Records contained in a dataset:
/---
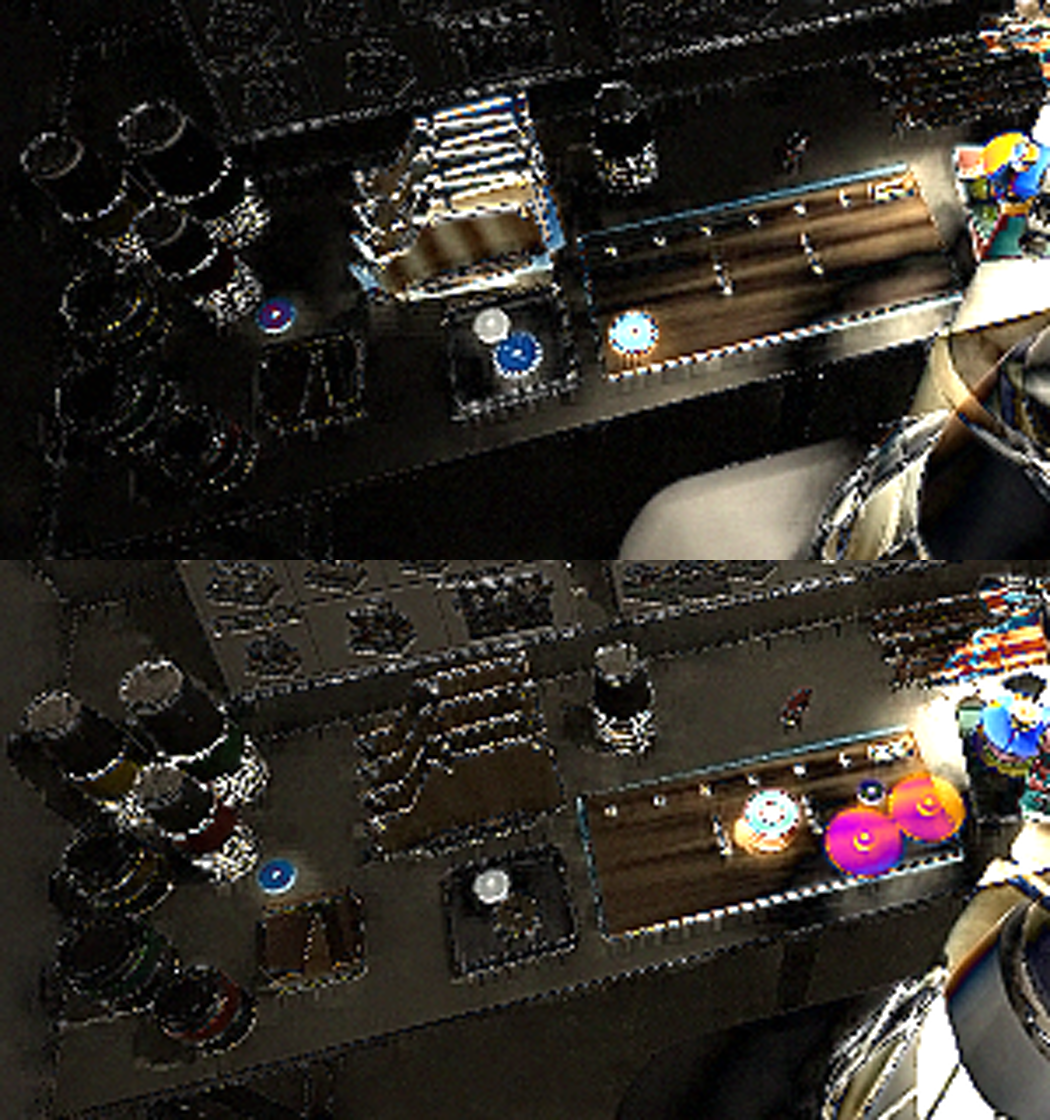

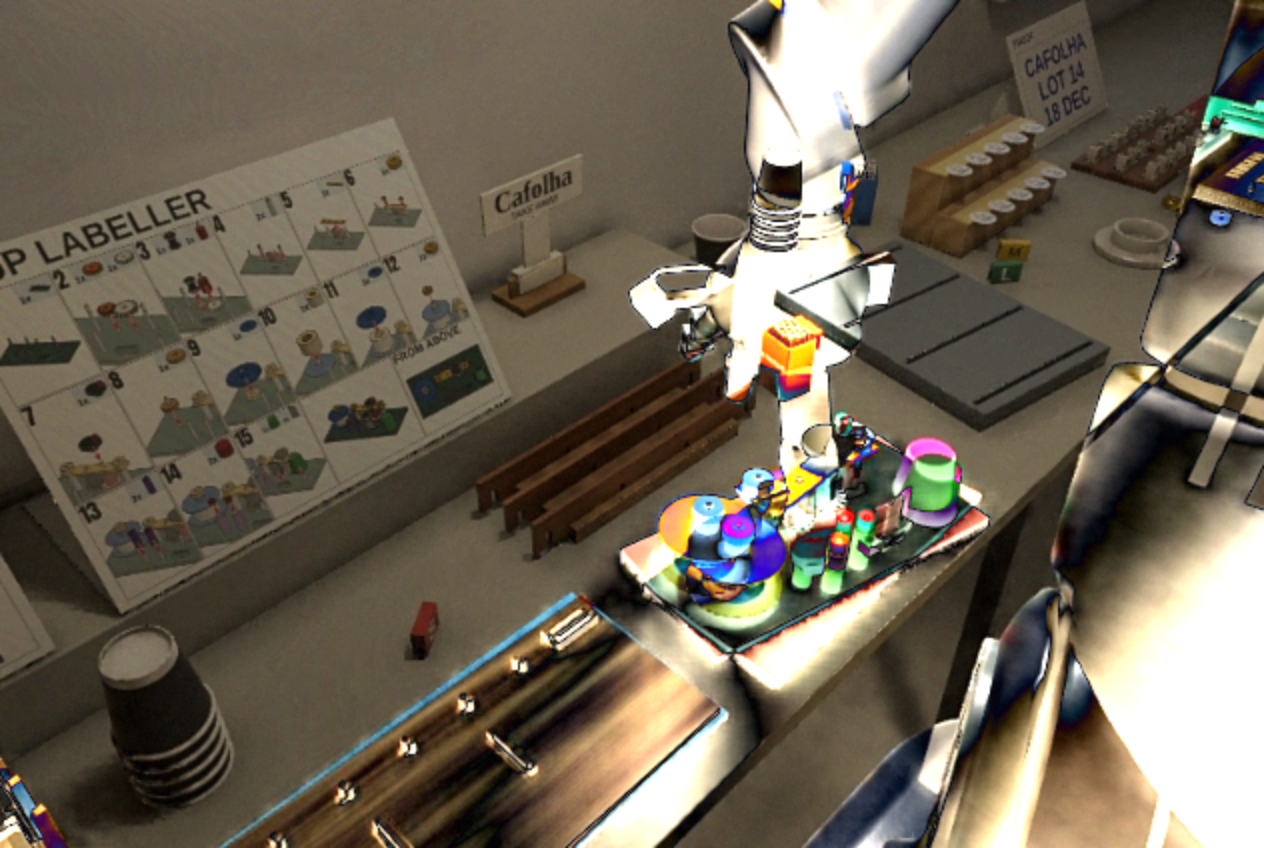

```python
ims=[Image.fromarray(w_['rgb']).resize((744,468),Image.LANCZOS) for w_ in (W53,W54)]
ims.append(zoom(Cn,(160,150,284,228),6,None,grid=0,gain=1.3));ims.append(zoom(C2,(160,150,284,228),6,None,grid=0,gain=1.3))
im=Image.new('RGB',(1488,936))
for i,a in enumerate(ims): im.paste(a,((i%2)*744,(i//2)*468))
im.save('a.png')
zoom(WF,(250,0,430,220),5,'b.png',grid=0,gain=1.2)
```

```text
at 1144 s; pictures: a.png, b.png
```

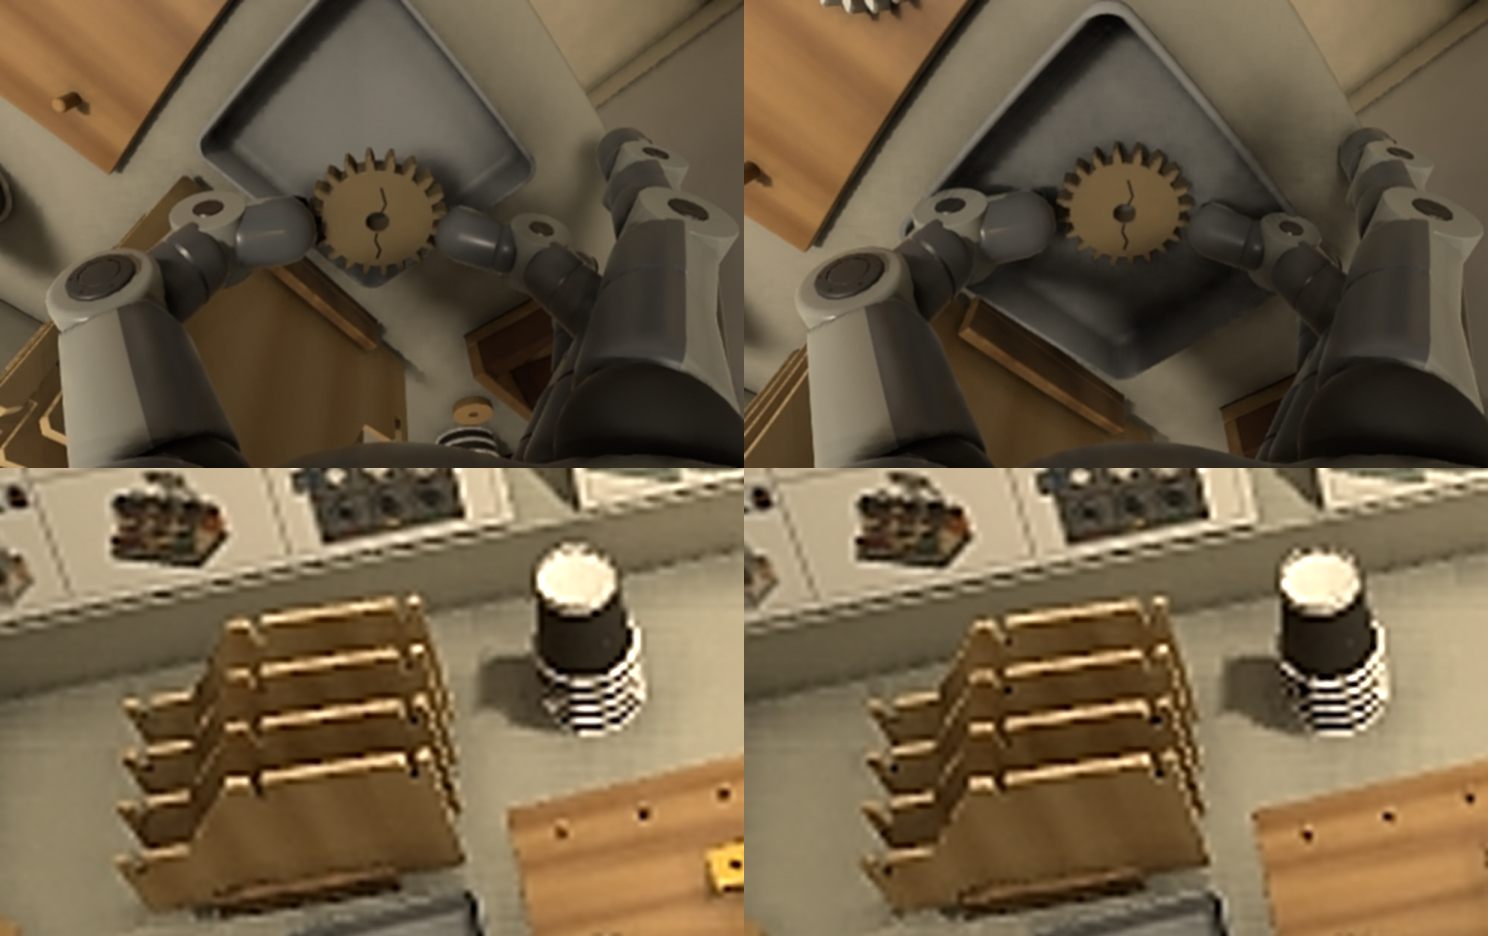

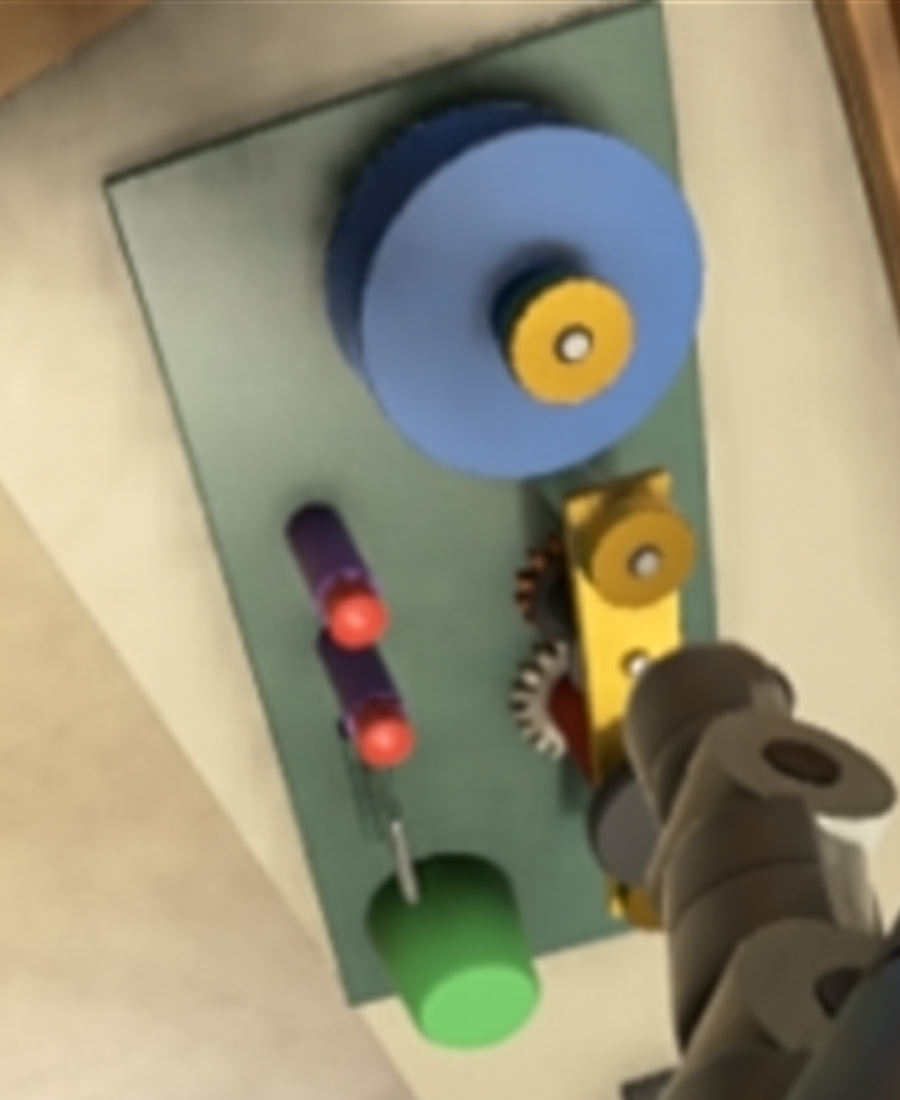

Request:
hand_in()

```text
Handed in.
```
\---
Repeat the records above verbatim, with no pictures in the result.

```python
ims=[Image.fromarray(w_['rgb']).resize((744,468),Image.LANCZOS) for w_ in (W53,W54)]
ims.append(zoom(Cn,(160,150,284,228),6,None,grid=0,gain=1.3));ims.append(zoom(C2,(160,150,284,228),6,None,grid=0,gain=1.3))
im=Image.new('RGB',(1488,936))
for i,a in enumerate(ims): im.paste(a,((i%2)*744,(i//2)*468))
im.save('a.png')
zoom(WF,(250,0,430,220),5,'b.png',grid=0,gain=1.2)
```

```text
at 1144 s; pictures: a.png, b.png
```



Request:
hand_in()

```text
Handed in.
```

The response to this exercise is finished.